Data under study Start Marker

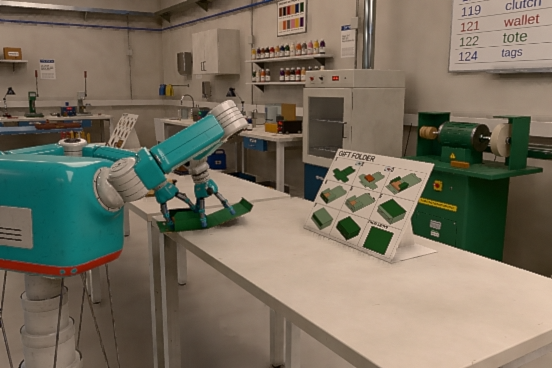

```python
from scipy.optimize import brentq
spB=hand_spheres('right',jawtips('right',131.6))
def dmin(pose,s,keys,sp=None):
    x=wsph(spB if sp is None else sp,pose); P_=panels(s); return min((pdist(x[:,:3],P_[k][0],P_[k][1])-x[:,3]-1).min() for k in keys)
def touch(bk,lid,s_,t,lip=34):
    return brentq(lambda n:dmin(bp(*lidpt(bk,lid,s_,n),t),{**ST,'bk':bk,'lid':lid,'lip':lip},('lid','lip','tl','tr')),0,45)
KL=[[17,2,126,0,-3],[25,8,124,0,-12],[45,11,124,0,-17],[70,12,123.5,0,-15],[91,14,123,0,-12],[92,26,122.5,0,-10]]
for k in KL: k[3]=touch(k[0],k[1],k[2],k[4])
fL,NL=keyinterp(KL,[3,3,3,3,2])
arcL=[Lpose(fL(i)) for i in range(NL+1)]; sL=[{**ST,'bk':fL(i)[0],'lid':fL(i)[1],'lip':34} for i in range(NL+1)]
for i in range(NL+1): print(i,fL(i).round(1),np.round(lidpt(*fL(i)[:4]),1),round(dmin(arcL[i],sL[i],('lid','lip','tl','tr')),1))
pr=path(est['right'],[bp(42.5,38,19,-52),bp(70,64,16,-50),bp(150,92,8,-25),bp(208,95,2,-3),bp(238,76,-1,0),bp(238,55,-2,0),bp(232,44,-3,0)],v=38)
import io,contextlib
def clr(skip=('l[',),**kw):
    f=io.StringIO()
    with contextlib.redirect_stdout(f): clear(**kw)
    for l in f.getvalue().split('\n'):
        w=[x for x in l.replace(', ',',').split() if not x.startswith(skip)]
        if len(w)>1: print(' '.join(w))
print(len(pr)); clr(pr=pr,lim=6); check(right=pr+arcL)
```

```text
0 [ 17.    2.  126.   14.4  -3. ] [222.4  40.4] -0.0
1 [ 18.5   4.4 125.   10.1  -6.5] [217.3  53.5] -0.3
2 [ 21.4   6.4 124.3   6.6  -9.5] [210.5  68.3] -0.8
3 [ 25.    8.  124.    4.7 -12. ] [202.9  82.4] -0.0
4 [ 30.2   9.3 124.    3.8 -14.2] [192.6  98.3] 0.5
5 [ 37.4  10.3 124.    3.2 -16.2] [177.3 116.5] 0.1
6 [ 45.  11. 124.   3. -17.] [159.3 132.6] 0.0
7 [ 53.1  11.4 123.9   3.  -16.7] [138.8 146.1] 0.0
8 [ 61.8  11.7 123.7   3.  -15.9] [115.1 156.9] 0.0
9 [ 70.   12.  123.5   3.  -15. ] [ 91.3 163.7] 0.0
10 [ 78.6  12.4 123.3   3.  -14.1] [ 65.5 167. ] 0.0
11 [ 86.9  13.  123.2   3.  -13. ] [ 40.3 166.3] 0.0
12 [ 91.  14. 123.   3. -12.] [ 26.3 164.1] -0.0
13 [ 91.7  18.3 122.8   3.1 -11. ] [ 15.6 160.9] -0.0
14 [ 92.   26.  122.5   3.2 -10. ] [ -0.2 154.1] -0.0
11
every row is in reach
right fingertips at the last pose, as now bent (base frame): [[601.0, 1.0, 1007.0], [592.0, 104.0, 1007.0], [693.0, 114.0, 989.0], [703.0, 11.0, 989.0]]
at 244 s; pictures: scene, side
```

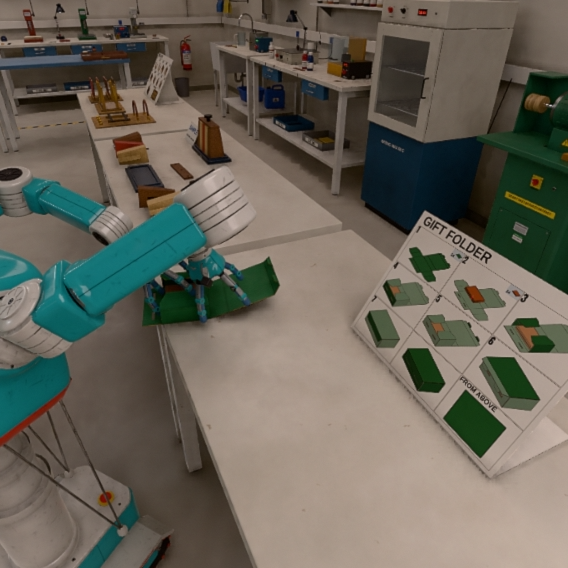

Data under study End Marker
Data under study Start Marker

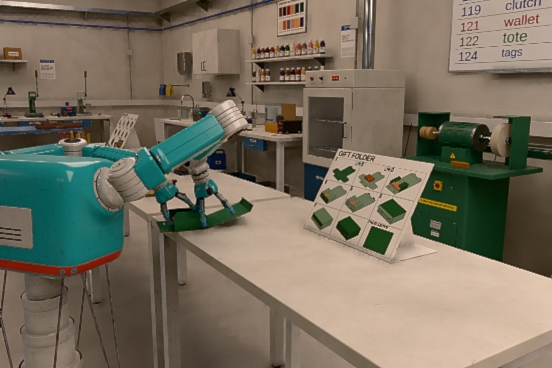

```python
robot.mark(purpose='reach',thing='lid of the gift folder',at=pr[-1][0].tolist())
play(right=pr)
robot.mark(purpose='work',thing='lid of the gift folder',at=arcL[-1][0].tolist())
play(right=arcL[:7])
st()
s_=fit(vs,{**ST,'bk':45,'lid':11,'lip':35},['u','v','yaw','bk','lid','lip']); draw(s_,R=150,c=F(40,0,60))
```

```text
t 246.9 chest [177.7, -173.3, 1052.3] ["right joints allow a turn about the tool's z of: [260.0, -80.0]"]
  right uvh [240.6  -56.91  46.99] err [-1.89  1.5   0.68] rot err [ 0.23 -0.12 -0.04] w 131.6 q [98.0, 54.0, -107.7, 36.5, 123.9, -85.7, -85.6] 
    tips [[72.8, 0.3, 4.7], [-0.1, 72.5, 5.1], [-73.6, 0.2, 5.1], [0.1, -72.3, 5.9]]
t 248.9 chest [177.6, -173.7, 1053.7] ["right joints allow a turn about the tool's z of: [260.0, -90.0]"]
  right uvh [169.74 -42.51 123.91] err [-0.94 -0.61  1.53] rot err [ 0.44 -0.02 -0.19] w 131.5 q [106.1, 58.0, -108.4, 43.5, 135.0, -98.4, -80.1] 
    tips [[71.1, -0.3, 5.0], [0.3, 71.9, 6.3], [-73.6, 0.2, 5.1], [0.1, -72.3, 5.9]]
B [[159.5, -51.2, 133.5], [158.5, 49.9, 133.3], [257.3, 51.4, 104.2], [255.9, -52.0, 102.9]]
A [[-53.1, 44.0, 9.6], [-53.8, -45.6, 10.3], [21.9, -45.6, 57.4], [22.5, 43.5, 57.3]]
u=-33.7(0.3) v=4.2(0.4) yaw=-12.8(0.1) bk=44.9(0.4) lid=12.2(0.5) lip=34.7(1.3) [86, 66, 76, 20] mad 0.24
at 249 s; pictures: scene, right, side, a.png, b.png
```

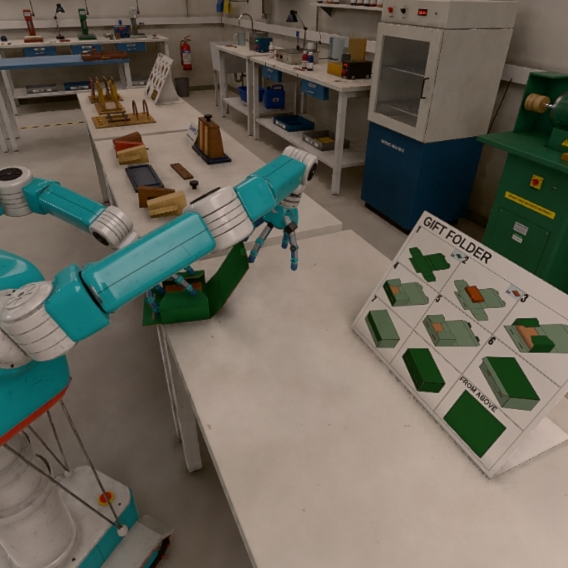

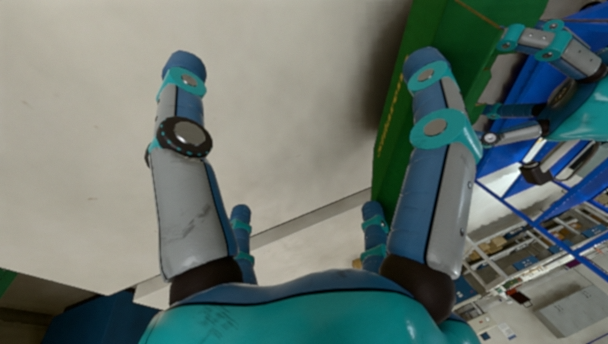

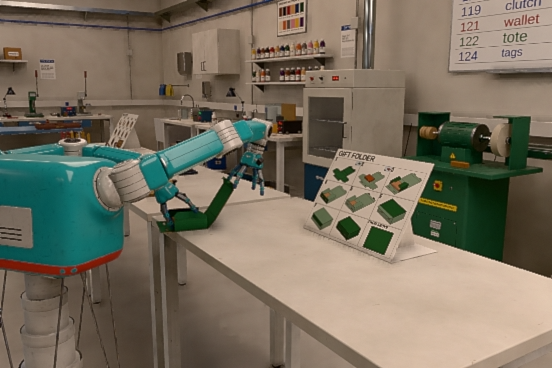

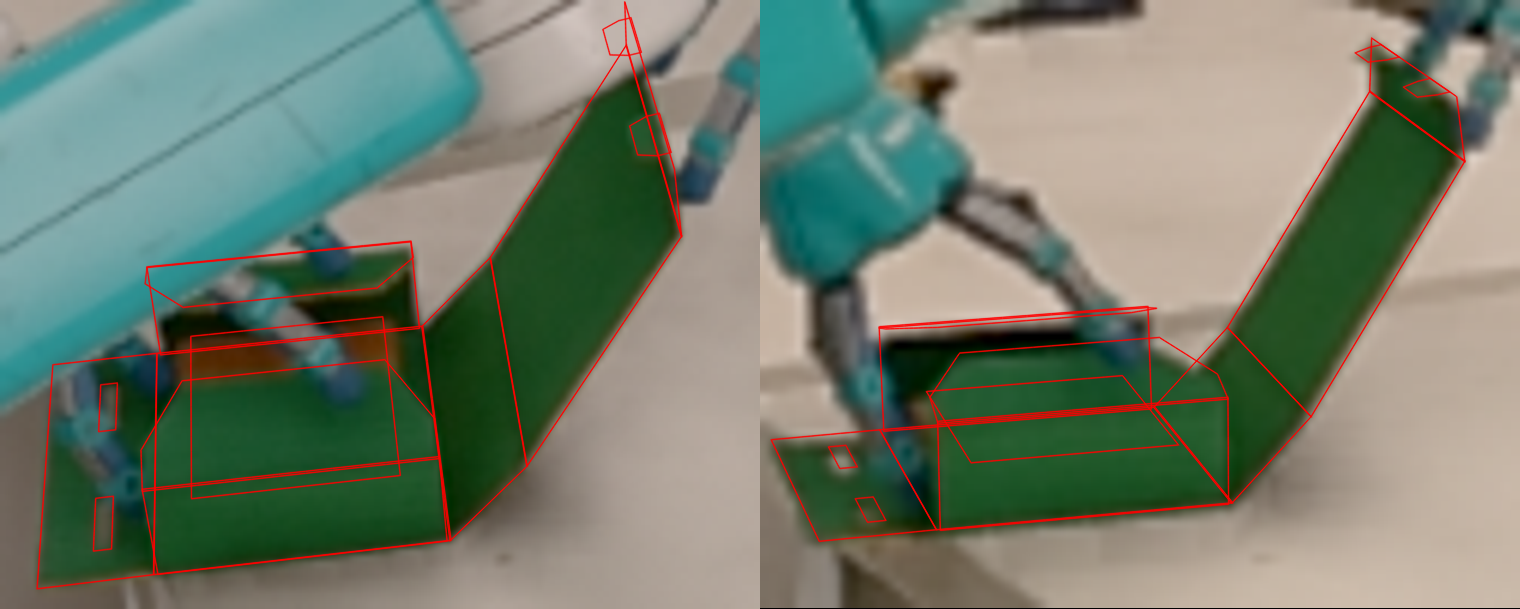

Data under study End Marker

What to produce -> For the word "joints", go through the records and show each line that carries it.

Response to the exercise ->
t 246.9 chest [177.7, -173.3, 1052.3] ["right joints allow a turn about the tool's z of: [260.0, -80.0]"]
t 248.9 chest [177.6, -173.7, 1053.7] ["right joints allow a turn about the tool's z of: [260.0, -90.0]"]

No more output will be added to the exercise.